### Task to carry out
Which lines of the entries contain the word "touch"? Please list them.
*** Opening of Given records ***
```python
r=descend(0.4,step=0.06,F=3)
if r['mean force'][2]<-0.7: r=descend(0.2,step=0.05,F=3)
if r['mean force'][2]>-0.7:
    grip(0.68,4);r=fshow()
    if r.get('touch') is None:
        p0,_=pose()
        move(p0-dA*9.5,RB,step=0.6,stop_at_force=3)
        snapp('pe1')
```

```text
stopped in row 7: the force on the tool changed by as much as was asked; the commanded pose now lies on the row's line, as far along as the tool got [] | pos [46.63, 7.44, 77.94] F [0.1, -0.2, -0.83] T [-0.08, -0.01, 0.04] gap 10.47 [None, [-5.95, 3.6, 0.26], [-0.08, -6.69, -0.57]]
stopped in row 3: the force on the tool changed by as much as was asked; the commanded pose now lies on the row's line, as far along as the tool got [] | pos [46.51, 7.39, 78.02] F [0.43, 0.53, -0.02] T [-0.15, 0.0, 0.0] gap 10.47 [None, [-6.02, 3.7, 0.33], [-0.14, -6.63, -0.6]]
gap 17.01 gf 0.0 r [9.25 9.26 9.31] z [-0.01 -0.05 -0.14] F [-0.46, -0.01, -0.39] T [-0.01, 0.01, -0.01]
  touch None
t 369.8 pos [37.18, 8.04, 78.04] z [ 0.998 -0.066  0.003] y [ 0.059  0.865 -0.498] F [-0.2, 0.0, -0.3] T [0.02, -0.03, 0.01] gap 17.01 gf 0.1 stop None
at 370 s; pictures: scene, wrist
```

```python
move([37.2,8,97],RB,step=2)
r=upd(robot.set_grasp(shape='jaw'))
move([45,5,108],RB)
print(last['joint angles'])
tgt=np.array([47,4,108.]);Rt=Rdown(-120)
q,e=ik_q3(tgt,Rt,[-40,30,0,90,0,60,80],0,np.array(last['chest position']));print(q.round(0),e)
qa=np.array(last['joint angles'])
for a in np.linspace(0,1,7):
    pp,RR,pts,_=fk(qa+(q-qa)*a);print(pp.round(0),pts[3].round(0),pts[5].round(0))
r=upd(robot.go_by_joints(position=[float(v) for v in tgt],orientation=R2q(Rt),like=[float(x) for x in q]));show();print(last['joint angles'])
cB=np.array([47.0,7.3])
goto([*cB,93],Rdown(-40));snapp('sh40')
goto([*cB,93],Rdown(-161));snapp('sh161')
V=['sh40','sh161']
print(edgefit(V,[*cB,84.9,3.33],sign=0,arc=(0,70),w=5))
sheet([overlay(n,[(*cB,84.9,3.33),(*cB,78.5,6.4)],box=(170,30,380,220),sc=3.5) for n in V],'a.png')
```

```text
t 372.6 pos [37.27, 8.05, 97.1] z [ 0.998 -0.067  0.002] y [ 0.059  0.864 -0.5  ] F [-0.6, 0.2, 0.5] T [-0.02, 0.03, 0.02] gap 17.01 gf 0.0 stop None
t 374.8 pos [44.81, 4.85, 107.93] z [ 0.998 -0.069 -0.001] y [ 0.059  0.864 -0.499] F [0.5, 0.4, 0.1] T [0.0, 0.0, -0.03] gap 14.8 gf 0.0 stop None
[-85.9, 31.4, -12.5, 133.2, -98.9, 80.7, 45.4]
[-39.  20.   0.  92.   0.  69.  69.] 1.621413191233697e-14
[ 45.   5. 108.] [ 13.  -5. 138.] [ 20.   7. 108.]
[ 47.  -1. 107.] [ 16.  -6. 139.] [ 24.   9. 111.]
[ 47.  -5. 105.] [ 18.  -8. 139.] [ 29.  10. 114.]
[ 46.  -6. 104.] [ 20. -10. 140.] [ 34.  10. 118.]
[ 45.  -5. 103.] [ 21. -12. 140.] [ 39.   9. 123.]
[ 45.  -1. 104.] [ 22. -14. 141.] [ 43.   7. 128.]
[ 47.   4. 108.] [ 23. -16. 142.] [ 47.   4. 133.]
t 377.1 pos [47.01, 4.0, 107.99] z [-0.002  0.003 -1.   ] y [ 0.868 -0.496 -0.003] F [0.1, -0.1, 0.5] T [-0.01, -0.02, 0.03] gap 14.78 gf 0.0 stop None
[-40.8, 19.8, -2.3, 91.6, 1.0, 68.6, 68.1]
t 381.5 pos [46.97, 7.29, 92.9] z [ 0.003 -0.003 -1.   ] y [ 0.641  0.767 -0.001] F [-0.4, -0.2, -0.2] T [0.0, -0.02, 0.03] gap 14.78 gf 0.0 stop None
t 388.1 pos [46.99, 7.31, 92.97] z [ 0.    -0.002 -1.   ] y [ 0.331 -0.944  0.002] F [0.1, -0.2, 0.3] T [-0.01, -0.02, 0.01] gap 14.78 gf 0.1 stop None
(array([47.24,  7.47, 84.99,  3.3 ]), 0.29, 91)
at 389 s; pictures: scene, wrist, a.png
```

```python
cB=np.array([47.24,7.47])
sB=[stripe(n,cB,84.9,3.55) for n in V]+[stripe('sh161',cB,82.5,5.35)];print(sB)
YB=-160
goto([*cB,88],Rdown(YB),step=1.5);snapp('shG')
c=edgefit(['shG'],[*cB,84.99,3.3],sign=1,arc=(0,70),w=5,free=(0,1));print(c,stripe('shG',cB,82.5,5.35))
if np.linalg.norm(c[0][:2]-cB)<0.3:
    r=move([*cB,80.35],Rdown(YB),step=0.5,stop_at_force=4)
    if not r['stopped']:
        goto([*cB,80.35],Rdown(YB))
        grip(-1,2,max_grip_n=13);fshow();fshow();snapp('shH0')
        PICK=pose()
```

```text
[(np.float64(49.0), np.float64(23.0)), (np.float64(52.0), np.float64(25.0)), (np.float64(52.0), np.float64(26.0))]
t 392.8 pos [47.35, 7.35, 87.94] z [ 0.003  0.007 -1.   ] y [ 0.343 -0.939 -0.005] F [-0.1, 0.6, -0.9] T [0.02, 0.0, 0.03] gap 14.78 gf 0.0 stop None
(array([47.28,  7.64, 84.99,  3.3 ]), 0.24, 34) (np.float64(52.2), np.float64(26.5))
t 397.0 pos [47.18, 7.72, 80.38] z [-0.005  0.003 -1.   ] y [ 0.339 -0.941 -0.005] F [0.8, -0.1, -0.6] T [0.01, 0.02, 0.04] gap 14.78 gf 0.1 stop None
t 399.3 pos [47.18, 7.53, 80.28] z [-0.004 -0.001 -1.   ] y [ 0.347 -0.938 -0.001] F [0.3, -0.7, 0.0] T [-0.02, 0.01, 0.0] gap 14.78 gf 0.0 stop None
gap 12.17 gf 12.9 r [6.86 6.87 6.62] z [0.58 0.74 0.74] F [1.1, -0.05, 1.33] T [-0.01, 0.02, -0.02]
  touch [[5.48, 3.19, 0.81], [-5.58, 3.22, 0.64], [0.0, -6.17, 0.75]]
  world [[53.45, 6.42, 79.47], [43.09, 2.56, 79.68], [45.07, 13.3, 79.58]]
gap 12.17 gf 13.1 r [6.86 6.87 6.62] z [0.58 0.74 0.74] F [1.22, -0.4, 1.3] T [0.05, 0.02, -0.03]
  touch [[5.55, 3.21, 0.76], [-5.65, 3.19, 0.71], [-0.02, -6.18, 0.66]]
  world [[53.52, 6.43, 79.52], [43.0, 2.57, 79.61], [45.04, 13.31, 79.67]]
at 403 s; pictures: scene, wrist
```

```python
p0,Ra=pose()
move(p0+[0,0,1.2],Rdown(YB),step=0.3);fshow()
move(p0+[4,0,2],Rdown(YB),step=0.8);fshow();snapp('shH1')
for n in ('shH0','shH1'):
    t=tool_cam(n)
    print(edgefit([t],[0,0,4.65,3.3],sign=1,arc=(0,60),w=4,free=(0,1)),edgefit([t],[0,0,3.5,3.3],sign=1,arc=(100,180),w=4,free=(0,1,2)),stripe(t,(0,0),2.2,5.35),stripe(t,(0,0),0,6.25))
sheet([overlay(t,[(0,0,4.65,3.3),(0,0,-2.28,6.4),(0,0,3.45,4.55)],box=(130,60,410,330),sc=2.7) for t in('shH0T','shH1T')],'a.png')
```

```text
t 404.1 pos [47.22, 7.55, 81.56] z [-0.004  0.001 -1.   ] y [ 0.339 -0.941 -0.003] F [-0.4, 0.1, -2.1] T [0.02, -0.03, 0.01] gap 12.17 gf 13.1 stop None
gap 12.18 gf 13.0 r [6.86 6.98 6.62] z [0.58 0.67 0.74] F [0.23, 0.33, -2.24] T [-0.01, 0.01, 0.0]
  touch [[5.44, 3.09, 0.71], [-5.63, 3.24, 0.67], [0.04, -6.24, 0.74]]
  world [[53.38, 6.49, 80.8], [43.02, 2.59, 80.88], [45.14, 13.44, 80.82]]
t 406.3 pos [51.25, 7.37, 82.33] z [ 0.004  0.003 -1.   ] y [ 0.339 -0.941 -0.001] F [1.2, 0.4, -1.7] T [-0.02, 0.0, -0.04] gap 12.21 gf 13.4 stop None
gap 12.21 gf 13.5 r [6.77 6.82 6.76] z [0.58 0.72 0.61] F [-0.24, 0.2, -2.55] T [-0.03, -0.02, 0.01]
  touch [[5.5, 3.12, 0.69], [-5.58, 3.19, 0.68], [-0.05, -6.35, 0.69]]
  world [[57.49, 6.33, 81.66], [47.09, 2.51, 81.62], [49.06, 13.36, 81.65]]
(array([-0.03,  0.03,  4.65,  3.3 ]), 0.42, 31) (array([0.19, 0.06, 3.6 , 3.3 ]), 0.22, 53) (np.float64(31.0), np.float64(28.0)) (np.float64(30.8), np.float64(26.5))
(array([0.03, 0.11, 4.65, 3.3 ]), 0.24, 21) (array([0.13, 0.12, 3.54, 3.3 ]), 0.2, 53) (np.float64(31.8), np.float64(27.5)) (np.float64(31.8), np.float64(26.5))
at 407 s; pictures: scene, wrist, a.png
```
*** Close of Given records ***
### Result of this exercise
    if r.get('touch') is None:
  touch None
  touch [[5.48, 3.19, 0.81], [-5.58, 3.22, 0.64], [0.0, -6.17, 0.75]]
  touch [[5.55, 3.21, 0.76], [-5.65, 3.19, 0.71], [-0.02, -6.18, 0.66]]
  touch [[5.44, 3.09, 0.71], [-5.63, 3.24, 0.67], [0.04, -6.24, 0.74]]
  touch [[5.5, 3.12, 0.69], [-5.58, 3.19, 0.68], [-0.05, -6.35, 0.69]]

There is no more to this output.